"Pemilik rumah tidak bisa menaikkan harga, takut tidak terjual. Jadi harga tidak bisa dinaikkan, meski pajaknya membebani," ujar Direktur Eksekutif Indonesia Property Watch (IPW), Ali Tranghanda kepada Medcom.id.
Situasi ini terjadi karena pasar properti yang masih lesu, terutama Jakarta dan sekitarnya. Walau diakuinya kebijakan menaikkan NJOP adalah tepat untuk memangkas selisih yang besar dengan harga pasaran.
"Kenaikan ini tidak bisa kita hindari, tapi momentnya kurang pas. Mengapa sekarang? Seharusnya naiknya setelah ekonomi lebih stabil. Naiknya tinggi juga, 19 persen, dananya buat apa? " gugatnya.
Beban properti
Sektor properti belum bangkit dari kelesuan karena beberapa tekanan seperti kenaikan suku bunga acuan Bank Indonesia (BI) menjadi 5,25 persen. Pemerintah berharap relaksasi LTV mampu mendorong pertumbuhan properti di tengah kenakan suku bunga.

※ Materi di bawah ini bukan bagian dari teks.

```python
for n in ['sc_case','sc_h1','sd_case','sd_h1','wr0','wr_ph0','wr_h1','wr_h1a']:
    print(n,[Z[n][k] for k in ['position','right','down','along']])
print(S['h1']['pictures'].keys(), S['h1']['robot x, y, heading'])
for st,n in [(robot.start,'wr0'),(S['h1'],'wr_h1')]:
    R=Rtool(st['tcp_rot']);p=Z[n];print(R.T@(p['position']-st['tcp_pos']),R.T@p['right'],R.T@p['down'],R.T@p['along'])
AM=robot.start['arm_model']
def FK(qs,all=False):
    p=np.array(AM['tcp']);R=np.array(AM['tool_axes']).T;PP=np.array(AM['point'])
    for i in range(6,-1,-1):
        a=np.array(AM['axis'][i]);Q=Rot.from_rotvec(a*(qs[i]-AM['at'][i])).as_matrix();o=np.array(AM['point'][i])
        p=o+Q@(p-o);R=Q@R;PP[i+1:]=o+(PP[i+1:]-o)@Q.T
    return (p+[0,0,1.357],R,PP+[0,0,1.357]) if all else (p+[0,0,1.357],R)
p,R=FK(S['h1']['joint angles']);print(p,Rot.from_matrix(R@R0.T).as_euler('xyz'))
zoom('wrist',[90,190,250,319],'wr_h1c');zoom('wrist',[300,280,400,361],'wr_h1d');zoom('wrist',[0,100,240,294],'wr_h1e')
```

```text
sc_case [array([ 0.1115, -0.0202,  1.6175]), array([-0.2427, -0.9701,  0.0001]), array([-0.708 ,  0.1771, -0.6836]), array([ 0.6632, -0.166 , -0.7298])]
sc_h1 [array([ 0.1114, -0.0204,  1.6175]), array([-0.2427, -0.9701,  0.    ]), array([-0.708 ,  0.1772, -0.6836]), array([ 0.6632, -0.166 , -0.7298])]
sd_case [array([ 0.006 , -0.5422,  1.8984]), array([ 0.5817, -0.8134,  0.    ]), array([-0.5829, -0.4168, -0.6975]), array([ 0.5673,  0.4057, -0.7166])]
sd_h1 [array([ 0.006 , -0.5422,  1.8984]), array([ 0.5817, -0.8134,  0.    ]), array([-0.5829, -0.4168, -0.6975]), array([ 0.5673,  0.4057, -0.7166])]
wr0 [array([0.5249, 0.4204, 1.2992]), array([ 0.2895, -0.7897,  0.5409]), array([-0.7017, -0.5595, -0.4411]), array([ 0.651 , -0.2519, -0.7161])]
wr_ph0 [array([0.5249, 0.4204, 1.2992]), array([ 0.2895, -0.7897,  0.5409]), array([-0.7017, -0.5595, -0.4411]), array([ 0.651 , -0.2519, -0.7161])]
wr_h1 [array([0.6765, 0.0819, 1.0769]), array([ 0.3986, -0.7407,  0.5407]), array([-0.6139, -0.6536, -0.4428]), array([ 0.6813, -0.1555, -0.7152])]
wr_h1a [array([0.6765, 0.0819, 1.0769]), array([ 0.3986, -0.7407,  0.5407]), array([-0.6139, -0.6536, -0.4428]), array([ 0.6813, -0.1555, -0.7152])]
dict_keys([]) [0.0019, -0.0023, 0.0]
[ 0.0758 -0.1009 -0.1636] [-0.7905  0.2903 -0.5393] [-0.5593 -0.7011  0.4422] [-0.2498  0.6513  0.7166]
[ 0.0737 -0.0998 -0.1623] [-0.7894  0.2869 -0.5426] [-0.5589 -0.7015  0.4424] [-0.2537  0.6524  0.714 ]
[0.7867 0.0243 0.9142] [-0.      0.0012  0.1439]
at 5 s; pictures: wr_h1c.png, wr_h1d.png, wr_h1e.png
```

"Relaksasi LTV jadi tidak ada artinya, saya juga sudah usulkan pelonggaran LTV ini sejak 3 tahun lalu, saat suku bunga masih dalam tren menurun. Sekarang suku bunga naik, kebijakan LTV dilonggarakan tanpa uang muka, tapi percuma karena cicilan makin tinggi," ujarnya.